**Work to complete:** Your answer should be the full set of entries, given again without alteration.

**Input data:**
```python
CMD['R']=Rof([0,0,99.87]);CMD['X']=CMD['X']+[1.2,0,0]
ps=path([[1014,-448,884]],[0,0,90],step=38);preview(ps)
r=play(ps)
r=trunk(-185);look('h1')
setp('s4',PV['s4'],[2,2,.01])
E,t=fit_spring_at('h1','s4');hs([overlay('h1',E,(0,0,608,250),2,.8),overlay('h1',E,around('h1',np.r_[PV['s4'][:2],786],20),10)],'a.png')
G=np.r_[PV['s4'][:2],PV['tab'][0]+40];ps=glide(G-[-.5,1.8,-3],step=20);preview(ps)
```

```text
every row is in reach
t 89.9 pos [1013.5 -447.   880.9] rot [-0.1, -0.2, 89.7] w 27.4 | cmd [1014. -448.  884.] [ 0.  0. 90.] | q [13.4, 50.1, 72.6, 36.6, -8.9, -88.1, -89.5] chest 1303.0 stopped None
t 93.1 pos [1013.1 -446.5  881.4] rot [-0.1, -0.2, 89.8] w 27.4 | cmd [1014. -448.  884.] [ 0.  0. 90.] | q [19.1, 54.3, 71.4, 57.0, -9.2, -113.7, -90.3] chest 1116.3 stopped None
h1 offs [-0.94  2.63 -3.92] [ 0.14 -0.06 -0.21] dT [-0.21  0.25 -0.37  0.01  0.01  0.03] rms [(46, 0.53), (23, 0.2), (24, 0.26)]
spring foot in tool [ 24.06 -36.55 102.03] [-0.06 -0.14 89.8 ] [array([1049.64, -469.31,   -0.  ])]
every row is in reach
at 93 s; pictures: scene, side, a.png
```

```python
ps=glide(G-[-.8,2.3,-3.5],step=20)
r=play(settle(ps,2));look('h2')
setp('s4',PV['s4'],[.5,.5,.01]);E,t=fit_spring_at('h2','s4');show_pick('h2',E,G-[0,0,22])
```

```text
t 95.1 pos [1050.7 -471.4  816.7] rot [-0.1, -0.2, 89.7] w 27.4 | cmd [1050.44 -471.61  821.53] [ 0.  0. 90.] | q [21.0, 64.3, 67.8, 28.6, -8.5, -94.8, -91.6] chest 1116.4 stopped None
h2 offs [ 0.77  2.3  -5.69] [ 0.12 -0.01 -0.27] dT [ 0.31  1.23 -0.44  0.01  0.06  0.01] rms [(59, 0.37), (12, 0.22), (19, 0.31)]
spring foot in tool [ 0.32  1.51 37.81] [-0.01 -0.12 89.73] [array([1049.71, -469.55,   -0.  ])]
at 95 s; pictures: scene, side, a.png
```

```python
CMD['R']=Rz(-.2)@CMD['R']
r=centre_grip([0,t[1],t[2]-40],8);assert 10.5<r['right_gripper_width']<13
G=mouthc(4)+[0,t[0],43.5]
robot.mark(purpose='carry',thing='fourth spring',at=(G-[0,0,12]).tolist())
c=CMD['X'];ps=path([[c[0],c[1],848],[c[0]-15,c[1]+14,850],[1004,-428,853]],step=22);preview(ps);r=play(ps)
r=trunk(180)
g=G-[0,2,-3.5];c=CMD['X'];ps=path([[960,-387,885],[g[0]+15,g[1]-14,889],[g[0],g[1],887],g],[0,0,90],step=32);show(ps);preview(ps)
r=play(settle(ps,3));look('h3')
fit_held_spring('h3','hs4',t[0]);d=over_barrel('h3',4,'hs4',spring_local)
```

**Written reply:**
```python
CMD['R']=Rof([0,0,99.87]);CMD['X']=CMD['X']+[1.2,0,0]
ps=path([[1014,-448,884]],[0,0,90],step=38);preview(ps)
r=play(ps)
r=trunk(-185);look('h1')
setp('s4',PV['s4'],[2,2,.01])
E,t=fit_spring_at('h1','s4');hs([overlay('h1',E,(0,0,608,250),2,.8),overlay('h1',E,around('h1',np.r_[PV['s4'][:2],786],20),10)],'a.png')
G=np.r_[PV['s4'][:2],PV['tab'][0]+40];ps=glide(G-[-.5,1.8,-3],step=20);preview(ps)
```

```text
every row is in reach
t 89.9 pos [1013.5 -447.   880.9] rot [-0.1, -0.2, 89.7] w 27.4 | cmd [1014. -448.  884.] [ 0.  0. 90.] | q [13.4, 50.1, 72.6, 36.6, -8.9, -88.1, -89.5] chest 1303.0 stopped None
t 93.1 pos [1013.1 -446.5  881.4] rot [-0.1, -0.2, 89.8] w 27.4 | cmd [1014. -448.  884.] [ 0.  0. 90.] | q [19.1, 54.3, 71.4, 57.0, -9.2, -113.7, -90.3] chest 1116.3 stopped None
h1 offs [-0.94  2.63 -3.92] [ 0.14 -0.06 -0.21] dT [-0.21  0.25 -0.37  0.01  0.01  0.03] rms [(46, 0.53), (23, 0.2), (24, 0.26)]
spring foot in tool [ 24.06 -36.55 102.03] [-0.06 -0.14 89.8 ] [array([1049.64, -469.31,   -0.  ])]
every row is in reach
at 93 s; pictures: scene, side, a.png
```

```python
ps=glide(G-[-.8,2.3,-3.5],step=20)
r=play(settle(ps,2));look('h2')
setp('s4',PV['s4'],[.5,.5,.01]);E,t=fit_spring_at('h2','s4');show_pick('h2',E,G-[0,0,22])
```

```text
t 95.1 pos [1050.7 -471.4  816.7] rot [-0.1, -0.2, 89.7] w 27.4 | cmd [1050.44 -471.61  821.53] [ 0.  0. 90.] | q [21.0, 64.3, 67.8, 28.6, -8.5, -94.8, -91.6] chest 1116.4 stopped None
h2 offs [ 0.77  2.3  -5.69] [ 0.12 -0.01 -0.27] dT [ 0.31  1.23 -0.44  0.01  0.06  0.01] rms [(59, 0.37), (12, 0.22), (19, 0.31)]
spring foot in tool [ 0.32  1.51 37.81] [-0.01 -0.12 89.73] [array([1049.71, -469.55,   -0.  ])]
at 95 s; pictures: scene, side, a.png
```

```python
CMD['R']=Rz(-.2)@CMD['R']
r=centre_grip([0,t[1],t[2]-40],8);assert 10.5<r['right_gripper_width']<13
G=mouthc(4)+[0,t[0],43.5]
robot.mark(purpose='carry',thing='fourth spring',at=(G-[0,0,12]).tolist())
c=CMD['X'];ps=path([[c[0],c[1],848],[c[0]-15,c[1]+14,850],[1004,-428,853]],step=22);preview(ps);r=play(ps)
r=trunk(180)
g=G-[0,2,-3.5];c=CMD['X'];ps=path([[960,-387,885],[g[0]+15,g[1]-14,889],[g[0],g[1],887],g],[0,0,90],step=32);show(ps);preview(ps)
r=play(settle(ps,3));look('h3')
fit_held_spring('h3','hs4',t[0]);d=over_barrel('h3',4,'hs4',spring_local)
```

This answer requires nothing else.